Tuition fees sketch: Carnage in the Commons
Vince Cable and co clung on grimly as the anger of a tumultuous, chaotic, unruly Commons swirled all around.
We’ve heard all the arguments before. This was just as well, for it was near impossible to hear Cable make a complete point uninterrupted by the shouting and jeers of the opposition. The volume in prime minister’s questions is always intense, but this was far worse. It was more sustained – and full of genuine fist-clenching bite. David Cameron and Nick Clegg flanked the business secretary, each interlocking their fingers and twitching nervously in the same way. Cable resembled an embattled aged relative being ambushed by the naggings of too many grandchildren. He struggled on, trying to appear serene. It didn’t work. When a minister addresses the Speaker as “secretary of state”, you know he’s rattled.
Part of the problem was he was constantly being interrupted by Bercow, who spent much of this lunch hour telling MPs to shut up. When this happens the minister sits down politely before resuming his speech. But it’s often unclear whether he actually needs to do so. Cable’s situation was summed up by the moments he spent in this pose – bent double, quavering, cowering, looking upwards desperately for some sort of guidance. It was a pitiable sight to look at, and perhaps a cruel point to make. But no one present could deny it summed up Cable’s position.
Worse still, the ex-saint was constantly being demanded to ‘give way’ – a form of consensual interrupting which MPs take great pleasure in. Labour’s appropriately red-faced Brian Donohoe was the most persistent offender, demanding to be given his say in his South Ayrshire accent roughly every two seconds. Eventually he had had enough, interrupting proceedings in a way John Bercow could not ignore. The Speaker was unsympathetic. “That is not a point of order, that is a point of frustration,” Bercow said, to laughter. Donohoe sat down thoughtfully – but only for a moment. “Will the right hon member give way?” he asked again.

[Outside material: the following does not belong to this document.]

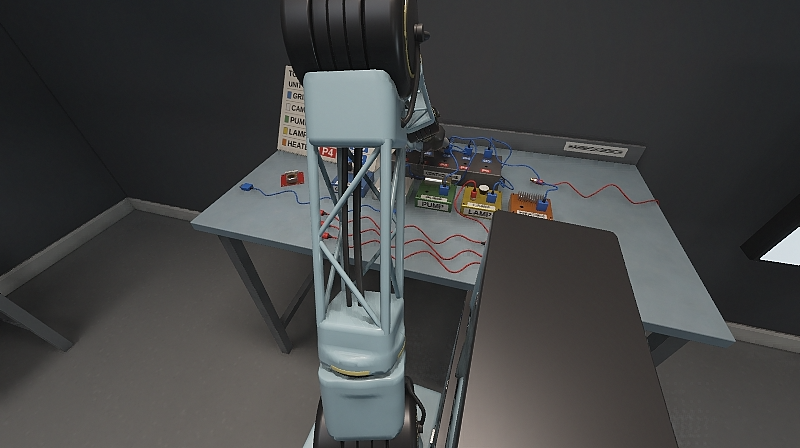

It was the only funny moment in a grim first hour of this marathon debate. In the stranger’s gallery up above, a brief kerfuffle occurred as a few pesky students attempted to make their voices heard. The glass screen put in place to protect MPs meant the applause of other youngsters present barely filtered through, as dementor-like doorkeepers descended to bundle the miscreants away. The proceedings of the Commons continued uninterrupted. MPs barely noticed.
Down below, the Liberal Democrat benches were in a hellish form of collective agony. Over recent months they have become well-practised at looking vacant while in the chamber, blank expressions on their fixed faces as they let through this or that concession. Today was different. Abstainer Simon “get off the fence!” Hughes, the party’s deputy leader, sat forward intently, elbows on thighs. John Pugh was on the edge of his seat, sitting up primly with his arms folded. Julian Huppert and Duncan Hames, earnestly fiddling around with their phones, sat behind confirmed rebel John Leech, eyebrows permanently raised in a rictus of disbelief. This was that rare sight in the Commons since the election – Lib Dems not caring whether it looks as if they’re paying attention.
They did not like what they heard from John Denham, Labour’s shadow business secretary. He spoke at length in a powerful and effective speech, brushing aside most interventions but allowing one from the Lib Dems’ ex-higher education spokesman, Stephen Williams. Did Denham speak for or against Peter Mandelson’s planned £1 billion cuts for universities? “It wouldn’t have been unscathed,” Denham conceded, to Tory “ahs!” “But,” Denham added with a flourish, “it wouldn’t have been cut by 80%!”
By then the prime minister and Clegg had made their exit, Cameron not even bothering to remain in his seat until Cable had finished speaking. He slipped away, as prime ministers tend to do, behind the Speaker’s chair. But Clegg’s exit was more visible. He advanced in the other direction, towards where the Lib Dems used to sit. Labour MPs now occupying those benches jeered him, waving their order papers. The deputy prime minister acknowledged this barracking with a courteous – if somewhat supercilious – nod of the head, before presumably turning left and entering his whips’ office for a crisis update.
This explains why he missed Denham’s magnificent closing, a heartfelt appeal to undecided “ministers and backbenchers”. The words were not striking in themselves – “I do know what you’re going through – after you do it, you realise it wasn’t half as bad as you thought it would be”. Rather it was the hush with which his words were greeted that proved so stirring. After an hour of incessant heckling, the Commons fell silent once more as Labour MPs let Denham’s words sink in. It was, perhaps, the final calm before the storm.